Setiap survei berlangsung, biasanya lembaga menyediakan kolom tidak tahu atau tidak menjawab (TT/TJ). Untuk Sumbar, jika ditanyakan secara spontan atau top of mind, hanya sekitar 15-20 persen saja yang belum memiliki jawaban. Kalau sudah mengerucut ke tiga dan dua nama, maka pemilih yang belum menentukan pilihan tingagal sekitar 5-7 persen saja. Enam bulan sebelum Pilpres, orang Sumbar sudah tahu arahnya kemana.
Lihat saja hasil survei Indikator Politik Indonesia (IPI) Juni-Juli 2023 lalu. Saat ditanyakan top of mind, secara spontan responden menjawab Prabowo 42.8% unggul atas Anies 34.6%, Ganjar 3.9%, nama lain jauh lebih rendah, belum menjawab 17.5%. Pada simulasi semi terbuka tiga nama, Prabowo 46.8% unggul atas Anies 39.7%, Ganjar 5.4%, nama lain jauh lebih rendah, belum menjawab 6.5% dan pada simulasi 12 nama, Prabowo 47.5% unggul atas Anies 38.5%, Ganjar 5.1%, nama lain jauh lebih rendah, belum menjawab 6.1%.

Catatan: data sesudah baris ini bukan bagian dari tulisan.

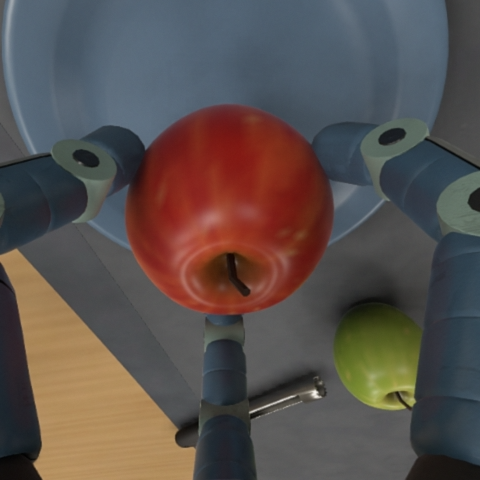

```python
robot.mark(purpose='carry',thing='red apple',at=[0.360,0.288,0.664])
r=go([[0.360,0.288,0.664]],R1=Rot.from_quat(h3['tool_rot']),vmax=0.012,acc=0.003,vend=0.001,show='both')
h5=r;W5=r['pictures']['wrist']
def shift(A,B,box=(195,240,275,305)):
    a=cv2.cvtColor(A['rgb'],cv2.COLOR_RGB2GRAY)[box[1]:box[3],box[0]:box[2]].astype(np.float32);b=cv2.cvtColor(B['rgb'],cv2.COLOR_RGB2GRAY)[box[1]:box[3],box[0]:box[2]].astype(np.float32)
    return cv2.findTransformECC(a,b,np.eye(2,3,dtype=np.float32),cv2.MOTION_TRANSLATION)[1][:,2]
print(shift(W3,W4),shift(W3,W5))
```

Banyak peneliti atau bos lembaga survei yang melihat, Sumbar benar-benar berbeda. Karena, di banyak provinsi sampai Juli angka TT/TJ masih tinggi di angka 30 persen ke atas. Bahkan, angka tak berubah saat diberikan pilihan lebih kecil 15, 10, 3 dan 2 Bacapres saja. Masyarakat secara nasional masih ‘galau’ menentukan, tapi orang Sumbar sudah bulek suaranya.

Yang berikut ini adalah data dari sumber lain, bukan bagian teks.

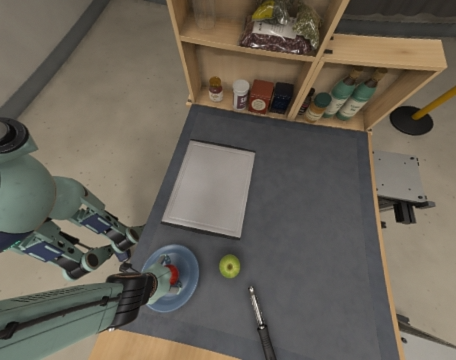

Artinya, dengan sudah adanya pilihan masyarakat itu, para tim sukses Capres atau partai politik harus benar-benar mampu membawa sesuatu yang baru yang bisa mengubah pilihan mayarakat. Kalau tidak, maka akan percuma menawarkan calon yang tidak mereka inginkan. Karena, untuk mengubah pilihan masyarakat Sumbar adalah susah alang kepalang.
Lihat saja bagaimana Presiden Joko Widodo (Jokowi) yang menang Pilpres 2014 dan kalah total di Sumbar. Selam 2014-2019, Jokowi dan timnya, termasuk dua orang anggota DPR RI dari PDIP begitu getol menggelontorkan bantuan kepada masyarakat Sumbar. Baik secara proyek besar, bantuan langsung tunai, dan program-program kemasyarakatan lainnya.

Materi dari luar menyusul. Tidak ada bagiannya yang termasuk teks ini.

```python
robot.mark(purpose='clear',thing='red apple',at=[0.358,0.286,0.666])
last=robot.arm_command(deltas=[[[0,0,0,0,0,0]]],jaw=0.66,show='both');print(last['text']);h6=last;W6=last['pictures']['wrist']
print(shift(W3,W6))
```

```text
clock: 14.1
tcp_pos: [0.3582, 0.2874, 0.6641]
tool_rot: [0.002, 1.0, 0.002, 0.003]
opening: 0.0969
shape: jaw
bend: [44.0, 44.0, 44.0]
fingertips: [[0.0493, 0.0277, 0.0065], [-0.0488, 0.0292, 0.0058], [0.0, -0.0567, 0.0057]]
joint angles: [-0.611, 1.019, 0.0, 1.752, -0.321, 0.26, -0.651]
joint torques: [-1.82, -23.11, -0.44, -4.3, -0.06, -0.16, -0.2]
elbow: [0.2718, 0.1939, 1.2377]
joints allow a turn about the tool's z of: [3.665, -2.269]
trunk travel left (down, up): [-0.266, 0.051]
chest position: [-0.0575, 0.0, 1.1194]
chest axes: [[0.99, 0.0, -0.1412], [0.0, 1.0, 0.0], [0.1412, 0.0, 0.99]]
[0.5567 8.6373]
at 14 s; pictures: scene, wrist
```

Jokowi juga disebutkan sangat konsen dan intens membantu Sumbar dalam berbagai sektor. Bahkan beberapa kali juga dijadwalkan langsung datang ke Sumbar, baik secara langsung satau diwakili Wakil Presiden Jusuf Kalla. Urang sumando Minang yang sudah dua periode menjadi Wapres, sebelumnya 2004-2009 mendampingi Susilo Bambang Yudhoyono (SBY).